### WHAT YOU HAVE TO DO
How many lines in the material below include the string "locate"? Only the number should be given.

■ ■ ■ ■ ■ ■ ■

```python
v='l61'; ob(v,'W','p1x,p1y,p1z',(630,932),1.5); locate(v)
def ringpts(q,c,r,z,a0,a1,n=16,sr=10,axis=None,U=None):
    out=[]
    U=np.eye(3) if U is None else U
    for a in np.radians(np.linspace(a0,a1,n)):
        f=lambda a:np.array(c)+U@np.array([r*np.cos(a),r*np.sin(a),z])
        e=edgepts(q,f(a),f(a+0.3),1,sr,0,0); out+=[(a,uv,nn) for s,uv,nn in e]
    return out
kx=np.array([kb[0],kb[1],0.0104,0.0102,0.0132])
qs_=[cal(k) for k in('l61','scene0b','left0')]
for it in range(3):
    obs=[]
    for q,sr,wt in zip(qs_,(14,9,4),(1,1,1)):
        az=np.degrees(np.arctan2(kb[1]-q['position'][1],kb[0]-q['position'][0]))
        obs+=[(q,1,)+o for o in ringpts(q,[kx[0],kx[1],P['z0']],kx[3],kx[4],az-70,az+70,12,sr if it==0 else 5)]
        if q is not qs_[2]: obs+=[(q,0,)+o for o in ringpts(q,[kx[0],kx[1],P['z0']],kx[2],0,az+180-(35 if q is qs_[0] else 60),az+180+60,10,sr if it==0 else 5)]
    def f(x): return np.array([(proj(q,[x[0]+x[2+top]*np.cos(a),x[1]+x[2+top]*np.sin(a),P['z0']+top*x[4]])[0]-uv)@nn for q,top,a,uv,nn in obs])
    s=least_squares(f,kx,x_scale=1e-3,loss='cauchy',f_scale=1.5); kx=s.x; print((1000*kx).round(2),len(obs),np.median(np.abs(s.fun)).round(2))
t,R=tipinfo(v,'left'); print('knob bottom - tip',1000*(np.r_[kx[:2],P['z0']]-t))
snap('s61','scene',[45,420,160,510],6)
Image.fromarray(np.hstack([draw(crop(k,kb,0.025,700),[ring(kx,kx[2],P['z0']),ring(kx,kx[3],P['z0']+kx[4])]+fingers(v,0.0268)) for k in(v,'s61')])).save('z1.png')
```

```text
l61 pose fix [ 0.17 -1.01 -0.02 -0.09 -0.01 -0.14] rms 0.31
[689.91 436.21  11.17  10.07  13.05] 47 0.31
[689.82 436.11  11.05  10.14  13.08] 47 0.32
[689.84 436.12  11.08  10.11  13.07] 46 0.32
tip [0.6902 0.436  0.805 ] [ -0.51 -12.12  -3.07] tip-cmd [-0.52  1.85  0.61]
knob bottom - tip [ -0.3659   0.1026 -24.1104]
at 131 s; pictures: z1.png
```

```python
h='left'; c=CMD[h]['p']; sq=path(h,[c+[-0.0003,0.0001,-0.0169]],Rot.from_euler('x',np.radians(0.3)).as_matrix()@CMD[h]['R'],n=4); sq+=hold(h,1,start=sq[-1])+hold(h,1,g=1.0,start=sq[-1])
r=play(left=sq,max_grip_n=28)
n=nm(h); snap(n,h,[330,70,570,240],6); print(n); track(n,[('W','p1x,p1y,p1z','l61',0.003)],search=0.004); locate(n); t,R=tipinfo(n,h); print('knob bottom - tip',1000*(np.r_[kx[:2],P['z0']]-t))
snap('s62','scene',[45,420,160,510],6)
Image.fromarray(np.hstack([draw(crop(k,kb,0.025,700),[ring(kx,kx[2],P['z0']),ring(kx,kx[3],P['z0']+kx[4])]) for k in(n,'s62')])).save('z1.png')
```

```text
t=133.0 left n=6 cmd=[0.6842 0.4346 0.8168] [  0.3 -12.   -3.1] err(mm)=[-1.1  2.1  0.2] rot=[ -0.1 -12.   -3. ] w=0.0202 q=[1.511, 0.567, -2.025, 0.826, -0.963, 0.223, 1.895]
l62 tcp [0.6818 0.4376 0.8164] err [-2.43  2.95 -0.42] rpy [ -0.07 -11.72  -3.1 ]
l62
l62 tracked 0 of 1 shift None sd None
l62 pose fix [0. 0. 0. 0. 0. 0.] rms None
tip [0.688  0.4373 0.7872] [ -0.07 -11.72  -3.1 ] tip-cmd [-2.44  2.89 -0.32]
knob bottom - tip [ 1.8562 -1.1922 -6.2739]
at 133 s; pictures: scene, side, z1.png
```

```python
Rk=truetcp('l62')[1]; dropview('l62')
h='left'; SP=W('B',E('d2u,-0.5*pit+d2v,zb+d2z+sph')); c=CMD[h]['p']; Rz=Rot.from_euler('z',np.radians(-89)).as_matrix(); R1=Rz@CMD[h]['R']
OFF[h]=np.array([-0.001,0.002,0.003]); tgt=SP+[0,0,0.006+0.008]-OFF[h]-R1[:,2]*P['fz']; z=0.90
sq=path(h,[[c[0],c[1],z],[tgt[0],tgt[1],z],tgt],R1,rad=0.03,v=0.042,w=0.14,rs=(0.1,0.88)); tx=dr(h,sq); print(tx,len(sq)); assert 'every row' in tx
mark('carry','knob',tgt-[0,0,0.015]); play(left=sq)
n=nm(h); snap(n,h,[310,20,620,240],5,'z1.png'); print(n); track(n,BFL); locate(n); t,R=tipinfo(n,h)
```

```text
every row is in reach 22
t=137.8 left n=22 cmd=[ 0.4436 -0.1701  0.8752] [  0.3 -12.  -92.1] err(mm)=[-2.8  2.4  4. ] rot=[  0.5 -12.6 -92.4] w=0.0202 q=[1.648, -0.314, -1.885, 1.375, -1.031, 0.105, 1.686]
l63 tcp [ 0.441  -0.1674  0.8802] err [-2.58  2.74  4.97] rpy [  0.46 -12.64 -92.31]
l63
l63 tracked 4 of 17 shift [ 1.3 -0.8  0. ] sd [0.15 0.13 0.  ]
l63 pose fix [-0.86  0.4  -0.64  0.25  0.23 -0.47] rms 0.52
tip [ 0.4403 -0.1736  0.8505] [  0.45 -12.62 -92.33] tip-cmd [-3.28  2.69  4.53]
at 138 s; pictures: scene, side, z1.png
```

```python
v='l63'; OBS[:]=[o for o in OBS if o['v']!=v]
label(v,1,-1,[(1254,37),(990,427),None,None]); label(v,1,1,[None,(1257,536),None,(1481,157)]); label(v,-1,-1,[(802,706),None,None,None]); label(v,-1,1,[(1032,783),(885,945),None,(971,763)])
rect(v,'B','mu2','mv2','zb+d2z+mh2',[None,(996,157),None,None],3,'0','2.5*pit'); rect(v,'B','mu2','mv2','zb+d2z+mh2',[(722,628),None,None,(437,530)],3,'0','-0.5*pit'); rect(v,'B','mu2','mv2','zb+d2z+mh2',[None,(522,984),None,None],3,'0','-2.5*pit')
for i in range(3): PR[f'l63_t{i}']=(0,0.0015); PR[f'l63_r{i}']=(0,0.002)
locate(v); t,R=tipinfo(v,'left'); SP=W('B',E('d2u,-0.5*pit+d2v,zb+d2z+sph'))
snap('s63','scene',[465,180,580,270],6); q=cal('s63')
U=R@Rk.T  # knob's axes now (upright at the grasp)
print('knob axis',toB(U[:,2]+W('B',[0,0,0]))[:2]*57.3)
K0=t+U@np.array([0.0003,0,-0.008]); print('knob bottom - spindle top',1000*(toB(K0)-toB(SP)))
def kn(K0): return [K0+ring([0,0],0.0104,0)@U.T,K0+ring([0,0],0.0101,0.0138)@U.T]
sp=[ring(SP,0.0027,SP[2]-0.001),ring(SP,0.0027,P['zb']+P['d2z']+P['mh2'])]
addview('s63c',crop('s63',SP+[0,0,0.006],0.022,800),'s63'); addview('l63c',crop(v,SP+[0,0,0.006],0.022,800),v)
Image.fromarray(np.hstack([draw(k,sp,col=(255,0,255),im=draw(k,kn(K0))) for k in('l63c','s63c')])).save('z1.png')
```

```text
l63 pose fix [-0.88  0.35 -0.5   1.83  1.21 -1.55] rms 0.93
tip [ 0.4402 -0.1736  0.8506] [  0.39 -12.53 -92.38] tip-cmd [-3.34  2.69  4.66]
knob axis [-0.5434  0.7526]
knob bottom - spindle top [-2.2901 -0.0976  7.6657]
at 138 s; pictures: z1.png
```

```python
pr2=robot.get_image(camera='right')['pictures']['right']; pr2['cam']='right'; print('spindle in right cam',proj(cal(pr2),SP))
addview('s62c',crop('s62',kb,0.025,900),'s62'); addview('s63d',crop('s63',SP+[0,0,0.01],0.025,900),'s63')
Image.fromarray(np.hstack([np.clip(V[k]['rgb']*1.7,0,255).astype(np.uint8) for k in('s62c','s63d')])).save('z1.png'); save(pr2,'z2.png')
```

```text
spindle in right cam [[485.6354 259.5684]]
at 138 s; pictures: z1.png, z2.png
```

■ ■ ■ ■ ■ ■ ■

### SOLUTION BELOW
4